Though slightly larger, the Premiere can be hidden behind a TV without much fuss. Shipping with a power supply and HDMI cable, the streaming device provides 4K video with HDR compatibility.
- 4K and HDR compatibility
- Wireless 802.11 b/g/n connectivity
- Dolby and DTS surround sound
- Proprietary Roku GUI interface
- Roku OS 9 includes voice search, automatic volume leveling and Spotify
- Companion Roku mobile app offers control capabilities
Roku offers several popular video streaming services including Netflix, Hulu, YouTube, MLB, Showtime, the CW Network, Sling Television, CBS All Access and its own Roku Channel. It also includes music streaming options via Spotify and Pandora.
Internally, the Premiere utilizes a quad-core processor and its wireless connectivity works with the 802.11b/g/n networking technologies.
Setting up the Premiere, for the most part, was quick and pain-free.
I connected the supplied power adapter and HDMI cable to the Premiere and ran the other end of the HDMI cable into a 19-inch Samsung TV mounted to my kitchen wall.

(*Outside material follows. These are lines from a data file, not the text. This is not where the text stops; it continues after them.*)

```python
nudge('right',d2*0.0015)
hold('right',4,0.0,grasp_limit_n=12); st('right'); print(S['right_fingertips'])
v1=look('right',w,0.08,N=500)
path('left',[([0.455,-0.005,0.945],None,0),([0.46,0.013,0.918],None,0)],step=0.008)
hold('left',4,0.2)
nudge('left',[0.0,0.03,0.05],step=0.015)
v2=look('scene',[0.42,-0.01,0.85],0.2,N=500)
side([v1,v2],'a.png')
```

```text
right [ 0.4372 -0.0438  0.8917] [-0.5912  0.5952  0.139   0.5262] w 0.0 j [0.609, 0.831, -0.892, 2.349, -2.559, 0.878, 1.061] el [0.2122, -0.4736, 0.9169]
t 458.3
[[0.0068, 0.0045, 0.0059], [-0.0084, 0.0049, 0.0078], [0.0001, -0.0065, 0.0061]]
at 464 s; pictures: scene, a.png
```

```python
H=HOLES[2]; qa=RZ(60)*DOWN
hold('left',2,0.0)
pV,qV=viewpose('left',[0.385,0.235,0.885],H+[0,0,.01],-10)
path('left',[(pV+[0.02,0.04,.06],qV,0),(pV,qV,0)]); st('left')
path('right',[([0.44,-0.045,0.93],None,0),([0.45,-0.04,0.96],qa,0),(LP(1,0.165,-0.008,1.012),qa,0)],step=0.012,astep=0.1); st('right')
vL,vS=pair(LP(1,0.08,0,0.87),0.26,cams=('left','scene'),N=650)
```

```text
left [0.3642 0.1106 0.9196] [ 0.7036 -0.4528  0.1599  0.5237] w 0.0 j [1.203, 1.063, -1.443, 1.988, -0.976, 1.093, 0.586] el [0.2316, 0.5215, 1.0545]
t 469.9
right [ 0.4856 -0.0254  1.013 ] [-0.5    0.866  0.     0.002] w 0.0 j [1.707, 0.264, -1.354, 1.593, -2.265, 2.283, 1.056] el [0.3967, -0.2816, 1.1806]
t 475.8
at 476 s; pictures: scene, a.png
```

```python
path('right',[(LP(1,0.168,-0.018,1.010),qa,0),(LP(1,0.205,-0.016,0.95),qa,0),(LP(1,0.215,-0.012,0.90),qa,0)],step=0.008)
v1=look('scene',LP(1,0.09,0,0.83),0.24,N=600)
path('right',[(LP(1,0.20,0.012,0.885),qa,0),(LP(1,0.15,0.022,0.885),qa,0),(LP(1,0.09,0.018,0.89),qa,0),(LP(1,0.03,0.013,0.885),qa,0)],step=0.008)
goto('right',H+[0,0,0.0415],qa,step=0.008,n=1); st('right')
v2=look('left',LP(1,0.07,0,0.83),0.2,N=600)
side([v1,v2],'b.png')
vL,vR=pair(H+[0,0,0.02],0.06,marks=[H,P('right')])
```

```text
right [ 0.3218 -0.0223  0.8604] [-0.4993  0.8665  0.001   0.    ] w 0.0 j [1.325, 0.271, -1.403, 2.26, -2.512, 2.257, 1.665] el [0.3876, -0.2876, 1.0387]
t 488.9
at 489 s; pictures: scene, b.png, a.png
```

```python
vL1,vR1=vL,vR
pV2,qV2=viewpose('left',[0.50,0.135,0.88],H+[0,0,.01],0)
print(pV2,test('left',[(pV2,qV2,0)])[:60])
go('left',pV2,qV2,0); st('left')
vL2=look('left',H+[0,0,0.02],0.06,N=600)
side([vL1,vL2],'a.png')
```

Firing up the Premiere, it quickly prompts you to choose a network and to enter that network’s password using the companion remote control. After scanning and selecting a network several times, I gave up and moved onto another TV in my home that coincidentally had been giving me problems with its smart services.
Plugging the Premiere into one of my Vizio 43-inch TV’s HDMI inputs, I followed the same procedures and was able to place the Roku on my network.
This experience indicates to me the wireless capabilities of the Premiere may not be as robust as say an Amazon Fire Stick. The Vizio is located closer to my access point so the Premiere had no problem connecting.
Roku also asks for a resolution to be chosen, as well as refresh rate. Using the setup option’s auto-sensing mode it correctly identified the 1080p HDMI compatibility of my television (I unsuccessfully tried to select a 4K resolution to see if I could trick the auto detection mode).
Next, I created a Roku account and selected the services I subscribe to such as Netflix, Amazon Instant Video, and HBO Now.
Speaking of Amazon, I found the Roku setup process easier than my Fire Stick, which I retired about a year ago (I don’t know if Amazon has updated its setup and GUIs), and it is comparable in terms of ease and speed with my 4K Apple TV.
Performance and Final Thoughts
As an Apple guy, it’s tough to admit it, but I have to give credit where credit is due—the Roku Premiere is a killer streaming product. Throw in its cost and it’s an absolute steal of a deal.
I started by watching the third season of Man in a High Castle from Amazon Instant Video.
While I was able to stream without any issues, I did think the image was a bit on the dark side. For comparison purposes, I plugged the Roku unit into the Vizio’s lone HDMI 2.0 input and not only did the auto detect function correctly identify the input capabilities, but it also delivered a much clearer and brighter image.
Roku also includes interface skins users can download for free (more elaborate ones are available for purchase).
After using the remote on a regular basis, I found it easy to use but not quite as intuitive as the Apple TV remote. Where Roku really separates itself from Apple in terms of interface is in its optional app, which I am using on an iPhone 8. The Roku app is easy to navigate and reliable. Reliable is not a word people use when discussing the Apple Remote app.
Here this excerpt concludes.